Es geht um Automatisierung: Aufgaben, die eine Maschine schneller, besser und vor allem günstiger erledigen kann, werden in Zukunft von einer Maschine erledigt (Automatisierung des Automatisierbaren).
Und es geht um diese Frage: Werden auch dieses Mal mehr Jobs geschaffen als zerstört? Oder steuern wir auf eine Massenarbeitslosigkeit zu?

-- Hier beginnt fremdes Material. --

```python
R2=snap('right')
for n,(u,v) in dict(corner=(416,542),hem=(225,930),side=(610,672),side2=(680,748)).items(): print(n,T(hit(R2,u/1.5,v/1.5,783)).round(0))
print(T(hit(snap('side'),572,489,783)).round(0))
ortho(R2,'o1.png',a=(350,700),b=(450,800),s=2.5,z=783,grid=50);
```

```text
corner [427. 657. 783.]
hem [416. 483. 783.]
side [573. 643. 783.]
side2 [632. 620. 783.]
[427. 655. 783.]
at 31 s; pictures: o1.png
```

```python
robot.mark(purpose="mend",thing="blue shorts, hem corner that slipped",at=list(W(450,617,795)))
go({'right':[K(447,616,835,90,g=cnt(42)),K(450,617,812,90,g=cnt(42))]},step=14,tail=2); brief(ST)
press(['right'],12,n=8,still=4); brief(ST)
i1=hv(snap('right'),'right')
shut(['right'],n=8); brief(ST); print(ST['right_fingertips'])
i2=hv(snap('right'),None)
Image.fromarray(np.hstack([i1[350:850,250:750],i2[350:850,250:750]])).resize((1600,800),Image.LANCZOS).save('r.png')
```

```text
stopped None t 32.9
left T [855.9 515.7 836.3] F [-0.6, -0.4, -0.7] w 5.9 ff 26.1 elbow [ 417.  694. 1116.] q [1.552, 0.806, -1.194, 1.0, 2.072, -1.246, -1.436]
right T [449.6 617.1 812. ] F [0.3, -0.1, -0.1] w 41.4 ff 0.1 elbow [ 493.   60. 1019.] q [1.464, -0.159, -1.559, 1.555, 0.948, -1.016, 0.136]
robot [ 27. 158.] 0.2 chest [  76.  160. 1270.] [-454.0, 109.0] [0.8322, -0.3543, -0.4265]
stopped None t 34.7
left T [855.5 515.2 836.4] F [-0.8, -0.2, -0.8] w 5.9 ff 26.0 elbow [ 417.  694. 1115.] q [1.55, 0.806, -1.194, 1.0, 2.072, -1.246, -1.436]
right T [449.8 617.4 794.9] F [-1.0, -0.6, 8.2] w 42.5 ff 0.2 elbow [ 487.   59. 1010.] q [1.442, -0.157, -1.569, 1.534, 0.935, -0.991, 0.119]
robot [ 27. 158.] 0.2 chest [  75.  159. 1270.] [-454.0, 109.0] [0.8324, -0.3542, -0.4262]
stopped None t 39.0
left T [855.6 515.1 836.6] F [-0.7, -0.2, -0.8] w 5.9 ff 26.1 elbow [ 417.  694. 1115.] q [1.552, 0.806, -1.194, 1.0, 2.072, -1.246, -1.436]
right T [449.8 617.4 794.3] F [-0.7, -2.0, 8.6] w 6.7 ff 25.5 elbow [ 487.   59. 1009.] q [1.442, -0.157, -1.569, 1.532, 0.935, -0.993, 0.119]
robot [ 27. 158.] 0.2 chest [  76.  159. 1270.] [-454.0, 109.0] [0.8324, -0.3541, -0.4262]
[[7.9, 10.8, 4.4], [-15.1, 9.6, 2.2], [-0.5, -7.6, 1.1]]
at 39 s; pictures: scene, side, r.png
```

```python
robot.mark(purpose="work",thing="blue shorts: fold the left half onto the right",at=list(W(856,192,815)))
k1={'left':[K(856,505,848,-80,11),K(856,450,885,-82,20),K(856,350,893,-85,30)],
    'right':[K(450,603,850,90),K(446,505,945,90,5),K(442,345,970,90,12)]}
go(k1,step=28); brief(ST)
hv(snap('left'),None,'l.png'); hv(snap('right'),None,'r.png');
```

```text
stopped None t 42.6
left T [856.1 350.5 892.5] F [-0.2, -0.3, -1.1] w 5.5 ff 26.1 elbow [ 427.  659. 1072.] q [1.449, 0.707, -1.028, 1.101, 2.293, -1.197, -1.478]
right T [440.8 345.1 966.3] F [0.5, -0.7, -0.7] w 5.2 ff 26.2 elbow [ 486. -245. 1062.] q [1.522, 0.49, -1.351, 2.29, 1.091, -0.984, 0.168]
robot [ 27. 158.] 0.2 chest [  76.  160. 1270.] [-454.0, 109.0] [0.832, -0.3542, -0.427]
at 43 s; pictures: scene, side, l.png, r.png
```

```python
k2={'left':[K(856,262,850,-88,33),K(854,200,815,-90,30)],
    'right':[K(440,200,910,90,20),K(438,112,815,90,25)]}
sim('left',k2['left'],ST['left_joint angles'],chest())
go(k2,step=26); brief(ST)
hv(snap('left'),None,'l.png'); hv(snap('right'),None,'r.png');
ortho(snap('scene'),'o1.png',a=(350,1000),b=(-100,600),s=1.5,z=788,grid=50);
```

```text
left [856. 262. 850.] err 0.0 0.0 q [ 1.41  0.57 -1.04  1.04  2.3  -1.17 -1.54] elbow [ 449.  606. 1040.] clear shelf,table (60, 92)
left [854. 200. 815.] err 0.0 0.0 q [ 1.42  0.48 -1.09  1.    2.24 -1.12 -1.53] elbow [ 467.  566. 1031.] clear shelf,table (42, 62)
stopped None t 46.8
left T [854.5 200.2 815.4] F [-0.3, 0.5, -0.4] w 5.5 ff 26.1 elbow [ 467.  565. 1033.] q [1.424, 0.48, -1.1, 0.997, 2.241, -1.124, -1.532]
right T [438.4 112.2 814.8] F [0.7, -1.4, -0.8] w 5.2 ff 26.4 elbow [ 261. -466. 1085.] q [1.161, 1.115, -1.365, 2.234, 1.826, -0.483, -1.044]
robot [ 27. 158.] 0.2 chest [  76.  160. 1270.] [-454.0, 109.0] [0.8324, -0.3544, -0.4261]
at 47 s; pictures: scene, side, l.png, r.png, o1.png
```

Das ist nicht neu: Schon Anfang des 18. Jahrhunderts hat die Dampfmaschine Menschen ersetzt (z.B. in der Landwirtschaft). Später haben Maschinen Aufgaben in Fabriken übernommen. Dabei wurden aber immer anderswo genügend Jobs geschaffen (die mehr Aus- und Weiterbildung benötigten). Betroffen von der Automatisierung waren also vor allem schlecht ausgebildete Arbeiter. Das ist neu: Der Wandel läuft schneller ab und dieses Mal werden vielleicht mehr Jobs zerstört als neu geschaffen. Früher ersetzten Maschinen Muskelkraft, heute geistige Tätigkeiten. Somit sind auch die Jobs von gut Ausgebildeten gefährdet. Einige Beispiele:
- Journalisten: Computer schreiben z.B. Sport- und Finanzberichte. Bei diesem Quiz muss man entscheiden, ob ein Text von einem Menschen oder einem Computer geschrieben wurde.
- Anwälte: Computer durchsuchen Archive nach den Informationen, die für einen aktuellen Fall relevant sind. Sie erledigen in Sekunden, wofür ein Mensch (AnwaltspraktikantIn) eine Woche brauchen würde.
- Ärzte: Computer werden immer besser beim Analysieren von Bildern. So unterstützen sie zum Beispiel Röntgenärzte beim Erkennen von Krebs auf Röntgenbildern. Der IBM-Computer Watson wurde bekannt durch seinen Sieg in der Game-Show Jeopardy. Jetzt soll Watson unter anderem Ärzte bei Diagnosen unterstützen,
- Computer sind schon jetzt Investmentberater und an den Börsen schöpfen sie im Hochgeschwindigkeitshandel in Sekundenbruchteilen Gewinne ab. Damit haben sie Händler schon lange überholt.
Wie kommen die auf so etwas?
Bei den meisten Berichten über Automatisierung, Roboter und die Zukunft der Arbeit waren wohl das die Hauptquellen:
- Eine Studie der University of Oxford aus dem Jahr 2013: The Future of Employment: How Susceptible Are Jobs to Computerisation. Die Kernaussage: Fast die Hälfte aller heute existierenden US-Jobs könnte in den nächsten 20 Jahren verschwinden.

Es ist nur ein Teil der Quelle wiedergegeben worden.